Weil tinha um irmão, André, que se tornou um grande matemático. Ela escolheu estudar filosofia. Entre 1925-1928 foi aluna de Alain3 e conheceu Simone Pétrement, que se tornou sua amiga, e anos mais tarde, sua biógrafa.

Nos anos de 1926 e 1927, obteve os diplomas de Moral, Sociologia, Psicologia, História da Filosofia, Filosofia geral e Lógica. Na École Normale Supérieure, Weil era a única mulher. Terminada a Agrégation (1931), ela pediu nomeação para uma cidade industrial e foi designada para lecionar no Liceu de Puy.. Como professora, passava noites adentro corrigindo os textos de suas alunas. Ensinava também a pescadores, operários e os filhos deles, sem esperar nada em troca. Vestia-se modestamente, gastava o mínimo consigo.4

Foi designada à cidade de Roanne no ano de 1933. O curso de filosofia ministrado por ela chegou a nosso conhecimento por meio das anotações da ex-aluna Anne Reynald.5 Aos 25 anos, em 1934, decidiu trabalhar em fábricas, ocultando sua identidade como professora universitária. Havia uma pergunta que a inquietava: “Como coordenar os trabalhos sem oprimir os trabalhadores?”6. Ela deixou um registro sobre suas observações e experiências desse período, o Diário de Fábrica, no qual registrou as “dificuldades e fadigas que dia a dia sofreu tentando alcançar as cotas de velocidade forçadas”7, apesar de nunca alcançá-las.

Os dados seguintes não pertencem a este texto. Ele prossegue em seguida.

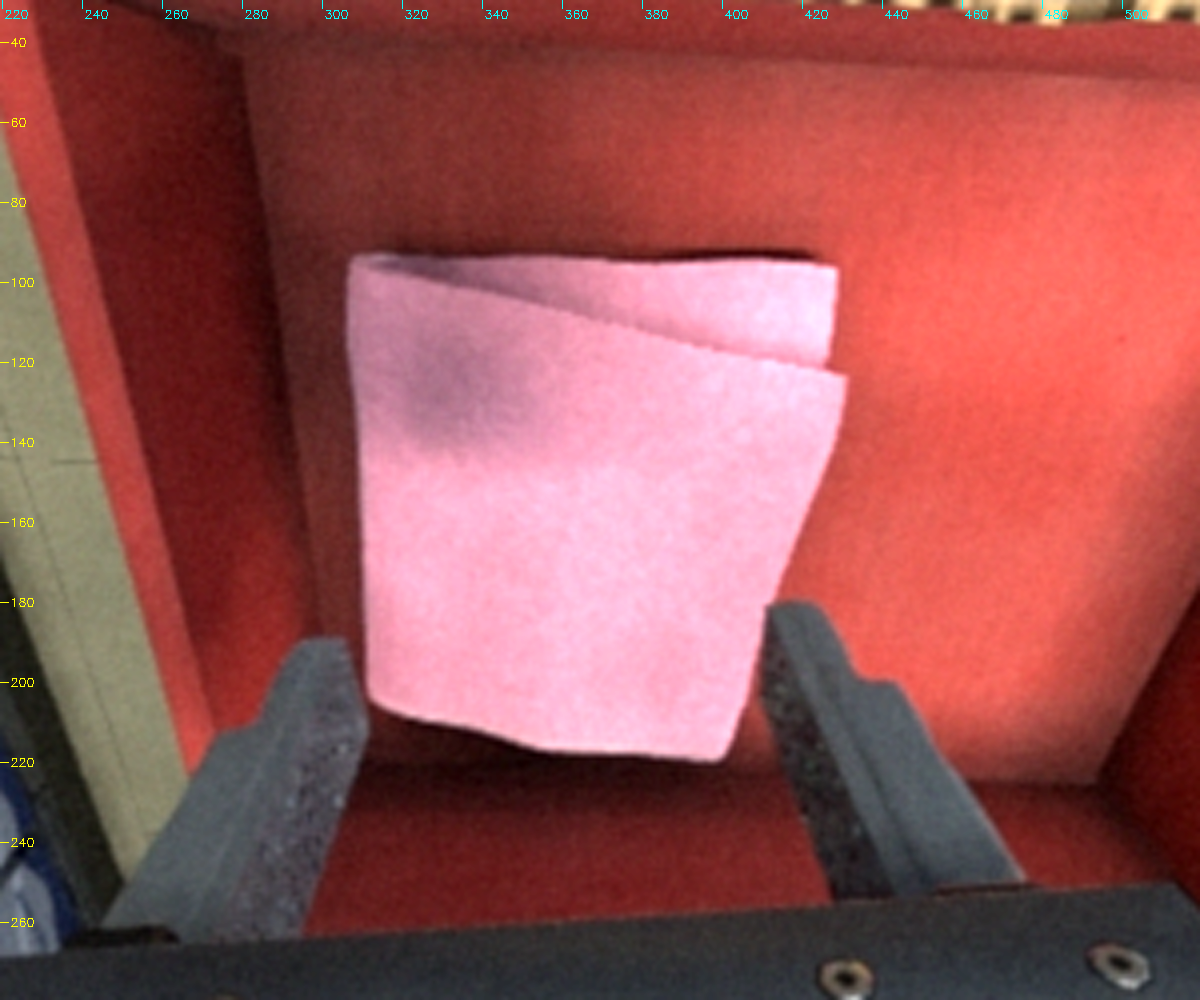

Trabalhou na fábrica da Asthom de 4 de dezembro de 1934 a 5 de abril de 1935.

Depois, trabalhou na fábrica Renault como frisadora. Lá, trabalhava de 10h às 22h. Foi nesse período que Weil teve o sentimento de escravidão e de privação de direitos.8

2 WEIL. Autobiografia Espiritual. In: ______. Espera de Deus. São Paulo: ECCE, 1987, p. 44.

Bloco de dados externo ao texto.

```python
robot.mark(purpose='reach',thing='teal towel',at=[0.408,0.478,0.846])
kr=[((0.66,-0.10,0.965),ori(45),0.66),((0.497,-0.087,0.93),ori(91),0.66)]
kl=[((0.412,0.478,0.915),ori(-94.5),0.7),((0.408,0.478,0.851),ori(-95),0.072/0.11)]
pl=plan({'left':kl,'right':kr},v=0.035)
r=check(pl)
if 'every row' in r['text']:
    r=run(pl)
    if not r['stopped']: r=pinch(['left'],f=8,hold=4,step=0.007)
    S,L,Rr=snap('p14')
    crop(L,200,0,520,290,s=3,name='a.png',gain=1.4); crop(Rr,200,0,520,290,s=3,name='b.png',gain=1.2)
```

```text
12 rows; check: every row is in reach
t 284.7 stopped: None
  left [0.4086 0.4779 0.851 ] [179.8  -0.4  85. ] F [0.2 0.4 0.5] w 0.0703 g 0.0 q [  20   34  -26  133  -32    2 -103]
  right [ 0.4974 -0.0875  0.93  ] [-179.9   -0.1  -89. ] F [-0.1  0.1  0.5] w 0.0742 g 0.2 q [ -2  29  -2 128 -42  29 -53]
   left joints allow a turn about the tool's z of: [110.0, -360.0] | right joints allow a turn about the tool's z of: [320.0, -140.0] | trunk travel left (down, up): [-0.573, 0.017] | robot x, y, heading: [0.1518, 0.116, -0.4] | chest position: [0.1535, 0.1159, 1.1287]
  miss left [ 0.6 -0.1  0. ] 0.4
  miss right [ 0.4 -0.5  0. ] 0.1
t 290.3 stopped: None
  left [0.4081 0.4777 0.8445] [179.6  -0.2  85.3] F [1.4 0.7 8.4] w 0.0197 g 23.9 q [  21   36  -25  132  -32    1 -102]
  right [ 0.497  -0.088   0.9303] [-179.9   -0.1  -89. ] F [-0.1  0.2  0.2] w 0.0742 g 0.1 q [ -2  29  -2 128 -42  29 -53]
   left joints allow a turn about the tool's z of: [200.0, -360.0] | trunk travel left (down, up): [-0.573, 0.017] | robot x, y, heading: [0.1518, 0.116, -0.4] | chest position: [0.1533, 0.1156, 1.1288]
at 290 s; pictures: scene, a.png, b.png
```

3 Alain (Émile-Auguste Chartier, 1868-1951) foi um jornalista, ensaísta e filósofo francês. Ele foi professor de Weil e exerceu grande influência no pensamento da autora. Algumas ideias e proposições de Alain, pode-se ler em PÉTREMENT, Vida de Simone Weil, p. 59-64.

4 PÉTREMENT, Vida de Simone Weil, p.45, 150.

5 Cf. WEIL, Simone. Aulas de Filosofia. São Paulo: Papirus, 1991.

6 PÉTREMENT, Vida de Simone Weil, p. 314, 329, 353.

7“Dificultades y fatigas que, día tras día, tuvo que sufrir intentado alcanzar las cotas de velocidad obligadas”. PÉTREMENT, Vida de Simone Weil, p. 354.

8 PÉTREMENT, Vida de Simone Weil, p. 370-375.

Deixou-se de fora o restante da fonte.